A properly placed round will kill, there’s no argument to that. That being said I’ve seen enough shit go wrong that I wouldn’t recommend that the average guy shoot the smallest legal caliber for elk. I’ve been apart of some shitty recoveries due wrong bullets, marginal hits, etc. I’ve also seen a few marginal hits with big enough bullets that I fully feel that it made a significant enough difference to ensure recovery.
I log and have logged the results of animals being killed for quite a while. That is type of animal, presentation, range, location of shot, bullet and impact speed, animal reaction, and results including distance traveled, and tissue damage. A few major things stand out like blinding lights-
- distance traveled after the hit has about zero correlation with caliber. It has almost everything to do with what is hit.
- as recoil goes up, the amount of gut shots, wounds, and misses skyrocket. 30cal mags average 1 to 3 animals out of every 10 that have a major screwup. 223/77gr TMK is about 1 in 150 animals- from antelope to moose.
- very few bullet/cartridge combinations make any difference at all in poor shots. Those that do, almost no one wants to use due to meat loss. Even still, using them the percentage of bad shots skyrockets compared to others.
- Projectiles matter greatly, caliber almost not at all. There is a very real difference in time to incapacitation, distance traveled, overall success between deep penetrating, narrow wounding projectiles, and heavy for caliber rapidly fragmenting projectiles.

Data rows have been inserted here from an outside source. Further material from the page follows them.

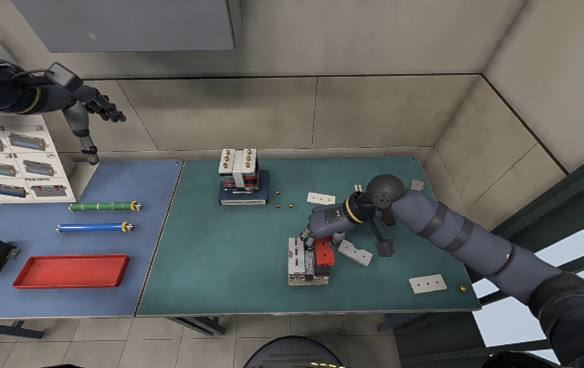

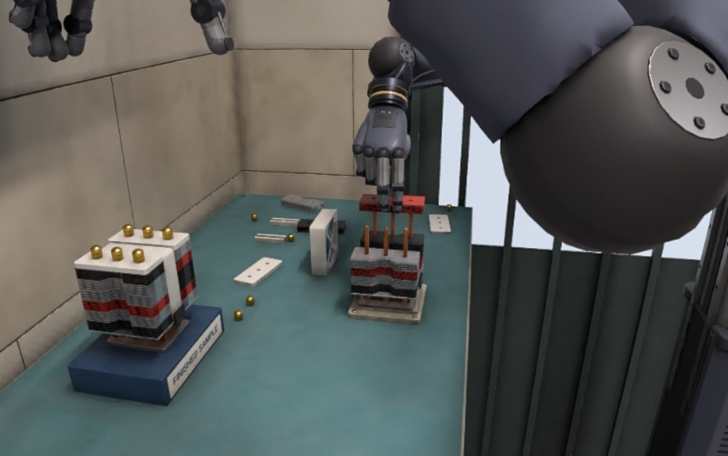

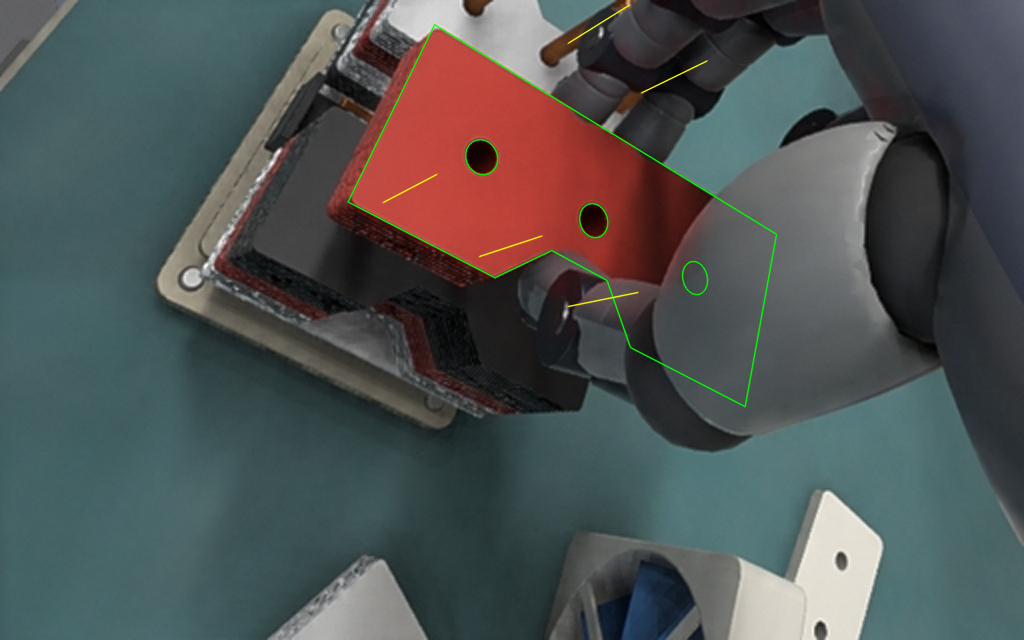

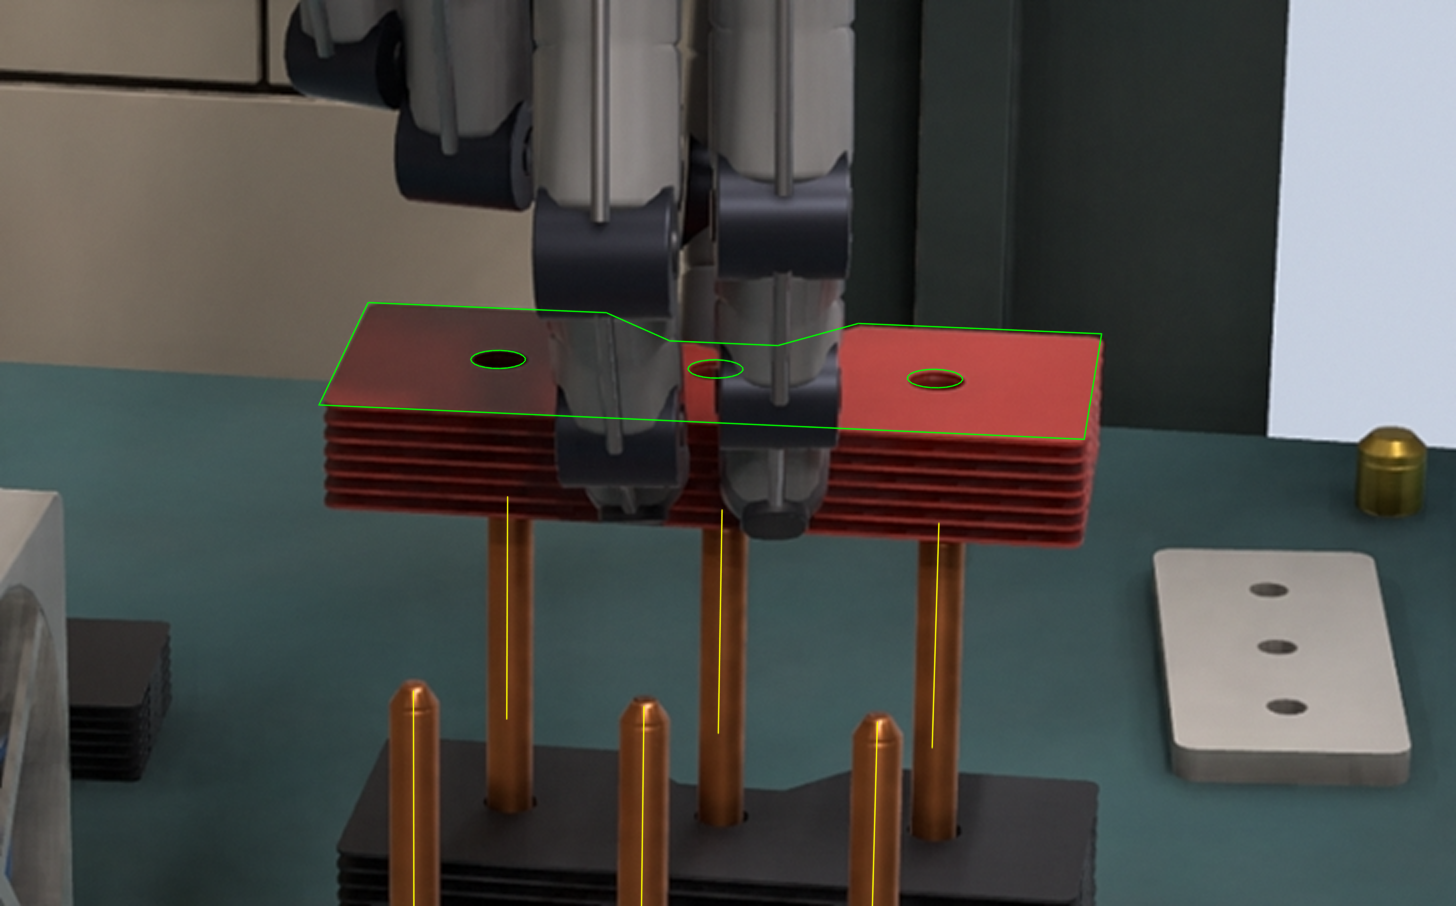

As far as bulls go, I’ve seen several eat lead, even with well placed shots and make it far enough that it sucked significantly more than it could have on recovery.
So have I, though cow elk more than bulls. The first bull I killed took 4 rounds of 300WM. The only reason it wasn’t more is because I severed the spine in the neck with the 4th round. I’ve seen elk take between 1-7 rounds with .224, .243, .257, .264, ,277, .284, .308, .338 caliber rounds. We do not shoot and then sit back and watch the animal for 30 seconds until it falls over. If it is still on its feet, it keeps getting shot- quickly.